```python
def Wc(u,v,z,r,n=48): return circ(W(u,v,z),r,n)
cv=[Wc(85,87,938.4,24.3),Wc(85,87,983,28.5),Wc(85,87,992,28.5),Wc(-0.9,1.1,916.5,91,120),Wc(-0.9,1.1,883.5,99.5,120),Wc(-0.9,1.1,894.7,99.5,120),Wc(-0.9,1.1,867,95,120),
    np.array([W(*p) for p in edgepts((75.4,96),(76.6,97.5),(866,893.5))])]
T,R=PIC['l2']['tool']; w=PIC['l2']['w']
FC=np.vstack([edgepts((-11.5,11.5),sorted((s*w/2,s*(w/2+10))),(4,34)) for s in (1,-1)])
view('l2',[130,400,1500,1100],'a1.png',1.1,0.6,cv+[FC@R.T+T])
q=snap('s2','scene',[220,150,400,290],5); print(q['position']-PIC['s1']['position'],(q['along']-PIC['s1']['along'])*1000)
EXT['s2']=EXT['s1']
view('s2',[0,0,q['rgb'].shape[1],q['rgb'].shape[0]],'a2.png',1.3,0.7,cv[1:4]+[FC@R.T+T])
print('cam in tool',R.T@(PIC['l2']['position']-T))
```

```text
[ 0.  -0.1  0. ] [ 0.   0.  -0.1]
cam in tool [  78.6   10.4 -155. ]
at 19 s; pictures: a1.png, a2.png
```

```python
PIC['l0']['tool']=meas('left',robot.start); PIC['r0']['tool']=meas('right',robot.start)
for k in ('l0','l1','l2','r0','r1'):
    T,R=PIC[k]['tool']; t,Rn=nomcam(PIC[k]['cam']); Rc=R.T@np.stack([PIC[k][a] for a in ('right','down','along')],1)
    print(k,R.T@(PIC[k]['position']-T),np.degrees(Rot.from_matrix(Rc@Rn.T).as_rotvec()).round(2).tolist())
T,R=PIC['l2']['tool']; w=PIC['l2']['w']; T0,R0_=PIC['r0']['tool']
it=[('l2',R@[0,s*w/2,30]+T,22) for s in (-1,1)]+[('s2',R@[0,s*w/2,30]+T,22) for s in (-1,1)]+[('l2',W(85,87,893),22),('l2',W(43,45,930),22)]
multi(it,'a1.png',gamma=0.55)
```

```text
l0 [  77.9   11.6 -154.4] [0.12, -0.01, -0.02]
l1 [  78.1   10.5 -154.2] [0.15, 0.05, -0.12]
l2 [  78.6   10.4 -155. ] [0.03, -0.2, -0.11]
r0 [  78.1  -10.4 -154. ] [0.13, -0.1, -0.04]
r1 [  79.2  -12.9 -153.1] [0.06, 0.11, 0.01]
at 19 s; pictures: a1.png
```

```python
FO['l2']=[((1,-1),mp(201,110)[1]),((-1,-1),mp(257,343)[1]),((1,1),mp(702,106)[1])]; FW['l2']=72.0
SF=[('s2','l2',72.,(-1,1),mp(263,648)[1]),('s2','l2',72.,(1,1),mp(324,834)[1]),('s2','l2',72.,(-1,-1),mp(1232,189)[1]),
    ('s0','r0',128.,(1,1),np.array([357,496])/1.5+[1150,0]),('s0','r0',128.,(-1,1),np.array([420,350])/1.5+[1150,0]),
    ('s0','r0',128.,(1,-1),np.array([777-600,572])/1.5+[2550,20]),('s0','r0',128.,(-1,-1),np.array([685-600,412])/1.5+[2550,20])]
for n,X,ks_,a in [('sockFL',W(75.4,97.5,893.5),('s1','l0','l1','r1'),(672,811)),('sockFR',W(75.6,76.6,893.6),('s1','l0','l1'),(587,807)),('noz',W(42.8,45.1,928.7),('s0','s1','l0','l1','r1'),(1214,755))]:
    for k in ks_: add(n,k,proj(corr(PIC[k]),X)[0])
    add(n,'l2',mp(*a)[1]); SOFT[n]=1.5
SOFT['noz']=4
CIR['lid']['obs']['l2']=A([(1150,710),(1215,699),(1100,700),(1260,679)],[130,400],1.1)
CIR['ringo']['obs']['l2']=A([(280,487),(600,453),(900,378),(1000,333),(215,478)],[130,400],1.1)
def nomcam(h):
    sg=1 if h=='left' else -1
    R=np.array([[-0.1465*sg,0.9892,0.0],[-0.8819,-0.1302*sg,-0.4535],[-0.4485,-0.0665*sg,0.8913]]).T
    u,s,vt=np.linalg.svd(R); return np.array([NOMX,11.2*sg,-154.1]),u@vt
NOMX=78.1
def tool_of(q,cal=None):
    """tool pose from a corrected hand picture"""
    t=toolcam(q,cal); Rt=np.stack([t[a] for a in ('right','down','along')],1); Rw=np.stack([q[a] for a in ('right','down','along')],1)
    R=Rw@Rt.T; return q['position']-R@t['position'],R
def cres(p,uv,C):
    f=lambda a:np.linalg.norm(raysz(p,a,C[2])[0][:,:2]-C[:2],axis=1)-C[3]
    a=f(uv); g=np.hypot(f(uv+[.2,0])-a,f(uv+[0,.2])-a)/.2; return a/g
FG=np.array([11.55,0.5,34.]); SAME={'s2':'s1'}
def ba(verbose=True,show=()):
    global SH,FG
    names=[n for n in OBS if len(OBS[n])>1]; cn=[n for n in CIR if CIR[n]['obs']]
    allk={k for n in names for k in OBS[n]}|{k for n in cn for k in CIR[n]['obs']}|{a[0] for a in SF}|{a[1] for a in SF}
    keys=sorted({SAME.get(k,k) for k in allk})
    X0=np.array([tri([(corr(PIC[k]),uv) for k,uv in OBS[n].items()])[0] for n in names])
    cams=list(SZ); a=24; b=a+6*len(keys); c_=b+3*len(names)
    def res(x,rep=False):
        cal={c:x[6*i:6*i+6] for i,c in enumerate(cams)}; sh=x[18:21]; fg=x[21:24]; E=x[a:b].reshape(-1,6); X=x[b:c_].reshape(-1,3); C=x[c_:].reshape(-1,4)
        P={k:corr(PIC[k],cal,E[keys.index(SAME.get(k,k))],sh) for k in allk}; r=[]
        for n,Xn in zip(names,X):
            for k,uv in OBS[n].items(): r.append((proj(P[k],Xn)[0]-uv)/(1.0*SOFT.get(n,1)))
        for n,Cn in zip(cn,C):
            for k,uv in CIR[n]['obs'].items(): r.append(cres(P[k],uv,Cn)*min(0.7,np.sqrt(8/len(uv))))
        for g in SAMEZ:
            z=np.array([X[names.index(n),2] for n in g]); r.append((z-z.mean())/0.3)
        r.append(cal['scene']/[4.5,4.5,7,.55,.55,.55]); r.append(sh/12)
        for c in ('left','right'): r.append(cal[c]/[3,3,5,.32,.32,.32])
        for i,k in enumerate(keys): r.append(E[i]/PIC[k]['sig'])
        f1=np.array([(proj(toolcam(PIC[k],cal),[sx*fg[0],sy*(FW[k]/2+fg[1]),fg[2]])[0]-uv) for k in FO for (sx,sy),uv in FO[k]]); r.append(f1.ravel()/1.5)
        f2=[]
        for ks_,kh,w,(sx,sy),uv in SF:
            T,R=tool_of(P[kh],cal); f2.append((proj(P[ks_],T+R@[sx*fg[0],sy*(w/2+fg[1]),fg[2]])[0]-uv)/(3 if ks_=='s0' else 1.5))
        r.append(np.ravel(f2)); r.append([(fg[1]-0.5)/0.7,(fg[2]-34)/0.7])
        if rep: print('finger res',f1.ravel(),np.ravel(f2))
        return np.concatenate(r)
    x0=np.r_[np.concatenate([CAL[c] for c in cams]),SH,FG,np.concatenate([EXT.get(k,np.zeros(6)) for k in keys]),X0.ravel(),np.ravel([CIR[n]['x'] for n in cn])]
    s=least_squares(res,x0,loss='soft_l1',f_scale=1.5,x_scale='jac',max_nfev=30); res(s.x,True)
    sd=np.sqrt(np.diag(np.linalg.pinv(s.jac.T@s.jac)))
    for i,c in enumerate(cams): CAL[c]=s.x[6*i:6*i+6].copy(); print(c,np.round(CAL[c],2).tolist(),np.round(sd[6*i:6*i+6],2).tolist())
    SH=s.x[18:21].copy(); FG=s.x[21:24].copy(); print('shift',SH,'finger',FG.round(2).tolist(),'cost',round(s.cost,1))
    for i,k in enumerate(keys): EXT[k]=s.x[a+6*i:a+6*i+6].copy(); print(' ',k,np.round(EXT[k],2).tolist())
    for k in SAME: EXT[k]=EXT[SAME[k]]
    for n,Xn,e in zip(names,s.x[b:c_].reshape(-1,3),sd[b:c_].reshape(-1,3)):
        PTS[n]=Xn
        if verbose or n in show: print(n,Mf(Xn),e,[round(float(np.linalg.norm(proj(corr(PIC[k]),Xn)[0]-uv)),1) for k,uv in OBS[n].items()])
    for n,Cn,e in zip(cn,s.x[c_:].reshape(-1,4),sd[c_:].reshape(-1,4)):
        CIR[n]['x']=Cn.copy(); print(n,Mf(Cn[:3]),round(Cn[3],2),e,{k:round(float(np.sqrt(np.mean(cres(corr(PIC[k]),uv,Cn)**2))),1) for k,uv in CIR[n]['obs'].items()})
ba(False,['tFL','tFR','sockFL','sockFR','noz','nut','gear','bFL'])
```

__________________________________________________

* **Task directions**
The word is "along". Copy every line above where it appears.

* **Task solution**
q=snap('s2','scene',[220,150,400,290],5); print(q['position']-PIC['s1']['position'],(q['along']-PIC['s1']['along'])*1000)
    T,R=PIC[k]['tool']; t,Rn=nomcam(PIC[k]['cam']); Rc=R.T@np.stack([PIC[k][a] for a in ('right','down','along')],1)
    t=toolcam(q,cal); Rt=np.stack([t[a] for a in ('right','down','along')],1); Rw=np.stack([q[a] for a in ('right','down','along')],1)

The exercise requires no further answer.